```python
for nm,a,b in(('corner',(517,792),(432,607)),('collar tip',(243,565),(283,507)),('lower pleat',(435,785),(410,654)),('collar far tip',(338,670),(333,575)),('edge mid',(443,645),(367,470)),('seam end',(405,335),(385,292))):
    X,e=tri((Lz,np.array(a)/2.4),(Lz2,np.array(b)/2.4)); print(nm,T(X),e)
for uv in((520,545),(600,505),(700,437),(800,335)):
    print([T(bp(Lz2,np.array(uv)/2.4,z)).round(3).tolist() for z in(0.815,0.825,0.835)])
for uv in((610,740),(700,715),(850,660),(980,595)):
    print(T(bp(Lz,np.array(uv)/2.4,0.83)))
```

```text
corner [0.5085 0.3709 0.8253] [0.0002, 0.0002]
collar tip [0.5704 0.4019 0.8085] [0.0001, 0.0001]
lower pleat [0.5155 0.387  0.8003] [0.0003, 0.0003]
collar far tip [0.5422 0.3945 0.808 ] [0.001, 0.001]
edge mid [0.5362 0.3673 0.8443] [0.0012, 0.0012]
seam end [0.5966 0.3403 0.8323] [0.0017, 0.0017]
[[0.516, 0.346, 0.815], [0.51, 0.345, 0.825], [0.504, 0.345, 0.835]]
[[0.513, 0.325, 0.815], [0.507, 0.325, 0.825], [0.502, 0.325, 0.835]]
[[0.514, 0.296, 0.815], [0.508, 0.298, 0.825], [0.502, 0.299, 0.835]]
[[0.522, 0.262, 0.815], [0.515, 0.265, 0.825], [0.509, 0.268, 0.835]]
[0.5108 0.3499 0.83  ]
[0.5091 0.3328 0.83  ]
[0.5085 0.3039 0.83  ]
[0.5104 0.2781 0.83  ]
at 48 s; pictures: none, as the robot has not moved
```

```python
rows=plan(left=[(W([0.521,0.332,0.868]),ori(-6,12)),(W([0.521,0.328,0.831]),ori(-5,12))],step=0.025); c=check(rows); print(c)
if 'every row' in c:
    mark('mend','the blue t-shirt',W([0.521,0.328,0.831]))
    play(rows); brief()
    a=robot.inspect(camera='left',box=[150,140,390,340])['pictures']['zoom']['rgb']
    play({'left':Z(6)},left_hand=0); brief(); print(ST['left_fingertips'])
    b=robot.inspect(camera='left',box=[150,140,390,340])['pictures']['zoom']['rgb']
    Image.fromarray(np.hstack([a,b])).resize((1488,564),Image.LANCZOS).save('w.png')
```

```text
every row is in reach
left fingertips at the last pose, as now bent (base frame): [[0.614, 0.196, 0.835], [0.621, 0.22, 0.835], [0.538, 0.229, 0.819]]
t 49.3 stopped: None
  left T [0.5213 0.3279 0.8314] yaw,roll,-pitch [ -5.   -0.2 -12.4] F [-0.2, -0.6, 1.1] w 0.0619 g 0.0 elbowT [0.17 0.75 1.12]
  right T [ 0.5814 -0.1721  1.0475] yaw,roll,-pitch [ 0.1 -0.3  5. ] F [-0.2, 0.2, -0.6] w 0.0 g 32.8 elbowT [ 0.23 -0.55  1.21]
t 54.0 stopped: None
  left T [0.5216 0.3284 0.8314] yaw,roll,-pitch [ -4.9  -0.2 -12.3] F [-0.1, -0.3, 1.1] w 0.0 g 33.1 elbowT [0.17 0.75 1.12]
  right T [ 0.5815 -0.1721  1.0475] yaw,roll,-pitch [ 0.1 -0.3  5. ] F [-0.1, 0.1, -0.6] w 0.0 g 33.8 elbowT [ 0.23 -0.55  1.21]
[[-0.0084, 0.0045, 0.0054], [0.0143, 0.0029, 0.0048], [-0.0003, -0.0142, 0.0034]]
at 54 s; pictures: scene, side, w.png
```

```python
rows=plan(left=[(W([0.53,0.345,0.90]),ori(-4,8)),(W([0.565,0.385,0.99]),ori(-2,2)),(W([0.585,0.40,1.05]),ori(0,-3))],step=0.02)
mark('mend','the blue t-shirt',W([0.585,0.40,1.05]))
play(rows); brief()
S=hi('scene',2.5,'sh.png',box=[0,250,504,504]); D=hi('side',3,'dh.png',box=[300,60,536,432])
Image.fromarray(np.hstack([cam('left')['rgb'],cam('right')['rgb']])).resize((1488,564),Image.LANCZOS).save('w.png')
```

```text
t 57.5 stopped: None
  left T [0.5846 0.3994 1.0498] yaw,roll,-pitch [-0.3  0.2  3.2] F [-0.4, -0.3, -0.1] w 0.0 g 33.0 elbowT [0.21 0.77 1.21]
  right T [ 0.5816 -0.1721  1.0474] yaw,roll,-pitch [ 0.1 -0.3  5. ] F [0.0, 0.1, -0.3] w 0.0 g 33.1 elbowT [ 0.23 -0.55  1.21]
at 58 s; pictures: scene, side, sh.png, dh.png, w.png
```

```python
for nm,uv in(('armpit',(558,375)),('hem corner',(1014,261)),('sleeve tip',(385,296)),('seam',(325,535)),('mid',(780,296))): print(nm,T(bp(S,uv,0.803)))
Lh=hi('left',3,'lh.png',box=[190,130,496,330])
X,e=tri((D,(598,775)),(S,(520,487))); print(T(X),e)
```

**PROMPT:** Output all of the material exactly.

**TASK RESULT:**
```python
for nm,a,b in(('corner',(517,792),(432,607)),('collar tip',(243,565),(283,507)),('lower pleat',(435,785),(410,654)),('collar far tip',(338,670),(333,575)),('edge mid',(443,645),(367,470)),('seam end',(405,335),(385,292))):
    X,e=tri((Lz,np.array(a)/2.4),(Lz2,np.array(b)/2.4)); print(nm,T(X),e)
for uv in((520,545),(600,505),(700,437),(800,335)):
    print([T(bp(Lz2,np.array(uv)/2.4,z)).round(3).tolist() for z in(0.815,0.825,0.835)])
for uv in((610,740),(700,715),(850,660),(980,595)):
    print(T(bp(Lz,np.array(uv)/2.4,0.83)))
```

```text
corner [0.5085 0.3709 0.8253] [0.0002, 0.0002]
collar tip [0.5704 0.4019 0.8085] [0.0001, 0.0001]
lower pleat [0.5155 0.387  0.8003] [0.0003, 0.0003]
collar far tip [0.5422 0.3945 0.808 ] [0.001, 0.001]
edge mid [0.5362 0.3673 0.8443] [0.0012, 0.0012]
seam end [0.5966 0.3403 0.8323] [0.0017, 0.0017]
[[0.516, 0.346, 0.815], [0.51, 0.345, 0.825], [0.504, 0.345, 0.835]]
[[0.513, 0.325, 0.815], [0.507, 0.325, 0.825], [0.502, 0.325, 0.835]]
[[0.514, 0.296, 0.815], [0.508, 0.298, 0.825], [0.502, 0.299, 0.835]]
[[0.522, 0.262, 0.815], [0.515, 0.265, 0.825], [0.509, 0.268, 0.835]]
[0.5108 0.3499 0.83  ]
[0.5091 0.3328 0.83  ]
[0.5085 0.3039 0.83  ]
[0.5104 0.2781 0.83  ]
at 48 s; pictures: none, as the robot has not moved
```

```python
rows=plan(left=[(W([0.521,0.332,0.868]),ori(-6,12)),(W([0.521,0.328,0.831]),ori(-5,12))],step=0.025); c=check(rows); print(c)
if 'every row' in c:
    mark('mend','the blue t-shirt',W([0.521,0.328,0.831]))
    play(rows); brief()
    a=robot.inspect(camera='left',box=[150,140,390,340])['pictures']['zoom']['rgb']
    play({'left':Z(6)},left_hand=0); brief(); print(ST['left_fingertips'])
    b=robot.inspect(camera='left',box=[150,140,390,340])['pictures']['zoom']['rgb']
    Image.fromarray(np.hstack([a,b])).resize((1488,564),Image.LANCZOS).save('w.png')
```

```text
every row is in reach
left fingertips at the last pose, as now bent (base frame): [[0.614, 0.196, 0.835], [0.621, 0.22, 0.835], [0.538, 0.229, 0.819]]
t 49.3 stopped: None
  left T [0.5213 0.3279 0.8314] yaw,roll,-pitch [ -5.   -0.2 -12.4] F [-0.2, -0.6, 1.1] w 0.0619 g 0.0 elbowT [0.17 0.75 1.12]
  right T [ 0.5814 -0.1721  1.0475] yaw,roll,-pitch [ 0.1 -0.3  5. ] F [-0.2, 0.2, -0.6] w 0.0 g 32.8 elbowT [ 0.23 -0.55  1.21]
t 54.0 stopped: None
  left T [0.5216 0.3284 0.8314] yaw,roll,-pitch [ -4.9  -0.2 -12.3] F [-0.1, -0.3, 1.1] w 0.0 g 33.1 elbowT [0.17 0.75 1.12]
  right T [ 0.5815 -0.1721  1.0475] yaw,roll,-pitch [ 0.1 -0.3  5. ] F [-0.1, 0.1, -0.6] w 0.0 g 33.8 elbowT [ 0.23 -0.55  1.21]
[[-0.0084, 0.0045, 0.0054], [0.0143, 0.0029, 0.0048], [-0.0003, -0.0142, 0.0034]]
at 54 s; pictures: scene, side, w.png
```

```python
rows=plan(left=[(W([0.53,0.345,0.90]),ori(-4,8)),(W([0.565,0.385,0.99]),ori(-2,2)),(W([0.585,0.40,1.05]),ori(0,-3))],step=0.02)
mark('mend','the blue t-shirt',W([0.585,0.40,1.05]))
play(rows); brief()
S=hi('scene',2.5,'sh.png',box=[0,250,504,504]); D=hi('side',3,'dh.png',box=[300,60,536,432])
Image.fromarray(np.hstack([cam('left')['rgb'],cam('right')['rgb']])).resize((1488,564),Image.LANCZOS).save('w.png')
```

```text
t 57.5 stopped: None
  left T [0.5846 0.3994 1.0498] yaw,roll,-pitch [-0.3  0.2  3.2] F [-0.4, -0.3, -0.1] w 0.0 g 33.0 elbowT [0.21 0.77 1.21]
  right T [ 0.5816 -0.1721  1.0474] yaw,roll,-pitch [ 0.1 -0.3  5. ] F [0.0, 0.1, -0.3] w 0.0 g 33.1 elbowT [ 0.23 -0.55  1.21]
at 58 s; pictures: scene, side, sh.png, dh.png, w.png
```

```python
for nm,uv in(('armpit',(558,375)),('hem corner',(1014,261)),('sleeve tip',(385,296)),('seam',(325,535)),('mid',(780,296))): print(nm,T(bp(S,uv,0.803)))
Lh=hi('left',3,'lh.png',box=[190,130,496,330])
X,e=tri((D,(598,775)),(S,(520,487))); print(T(X),e)
```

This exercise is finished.